(309) Jetzt kommt wieder diese Verrückte, Emil.

von Alain Fux

„Jetzt kommt wieder diese Verrückte, Emil.“ Frau Leuschner zog sich etwas hinter die Gardinen zurück. Eine Frau in weißer Bluse und dunklem Rock kam den Bürgersteig entlang. In der Hand hielt sie ein Schild, auf dem geschrieben stand: ‚Nur Katholiken kommen in den Himmel‘. Alle Lettern waren in rot, nur ‚Katholiken‘ und ‚Himmel‘ waren in hellblau. Frau Leuschner wurde um ein paar Töne bleicher, denn sie war Protestantin.

„Was will diese Frau, Emil?
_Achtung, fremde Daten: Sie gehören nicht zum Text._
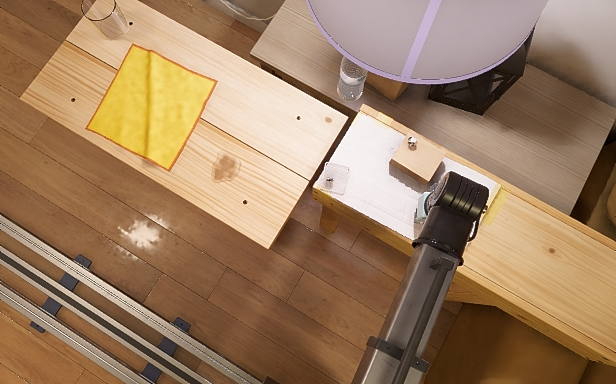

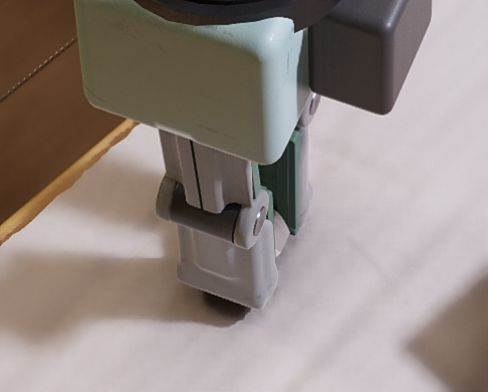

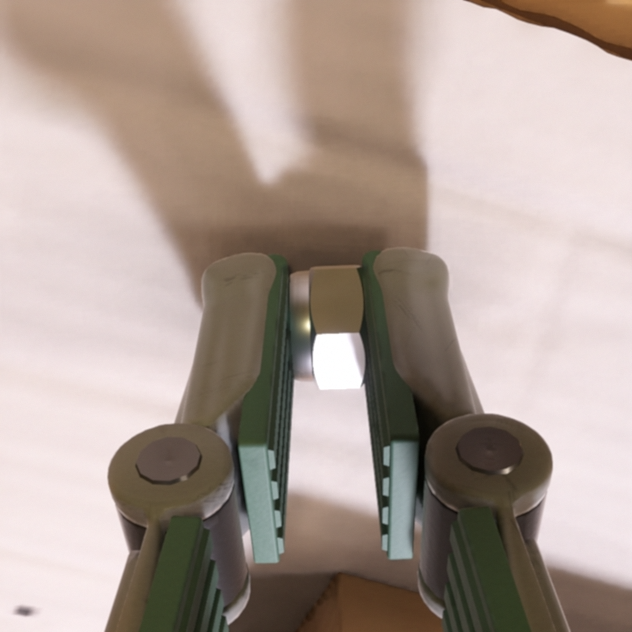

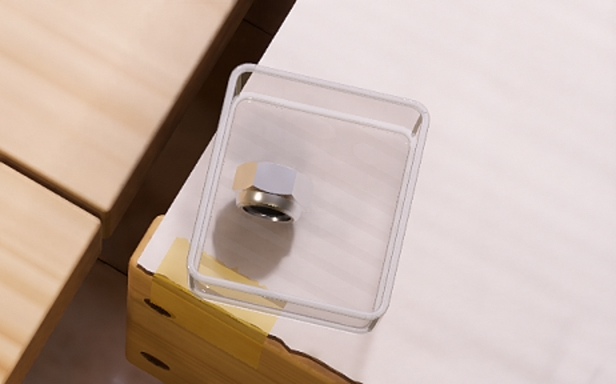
Ob sie glücklich wird, wenn sie mit diesem Schild so durch die Straßen geht?“ Frau Leuschner schüttelte den Kopf. „Man fragt sich wirklich, Emil, was sie sich im besten Fall davon erhofft? Will sie, erschlagen auf der Straße, zur Märtyrerin werden? Was meinst du, Emil?“ Der Hund sah sie mit Unterbiss und wässrigen Augen an.

„Der Mann, der ihr folgt, sieht aus, als ob er lieber etwas ganz anderes mit ihr machen wollte. Schau dir das mal an, Emil. Gleich fangen seine Lefzen an zu triefen.“

Egon Spengler folgte Elli Handschuh seit fast hundert Metern und er war erregt. Als ihm die Frau mit dem Schild entgegengekommen war, hatte er einen Augenblick das Gefühl gehabt, als ob alle Nervenzellen in seinem Hirn gleichzeitig feuerten. Er hatte seine Richtung gewechselt und war ihr gefolgt, um herauszufinden, was diesen Effekt bei ihm ausgelöst hatte. War es die Strenge ihrer Bekleidung? War es die Kombination mit Religion und vor allem Himmel, Hölle implizierend, die sein Interesse aufs Äußerste geweckt hatte? Fühlte er sich als Atheist der Willkür dieser Frau ausgeliefert, die ihn in die Hölle verstoßen konnte? War es ihr entschlossener Gang, als ob sie eine Mission hatte, der sie unerbittlich folgen würde? Vielleicht sogar mit Hilfe des Schildes, das man bestimmt als Waffe einsetzen konnte? Oder war es die Hässlichkeit ihres Gesichts, die auf ihn einen aphrodisischen Einfluss hatte? Während er ihren Schritten folgte, erinnerte sich Spengler an einen Abend vor vielen Jahren.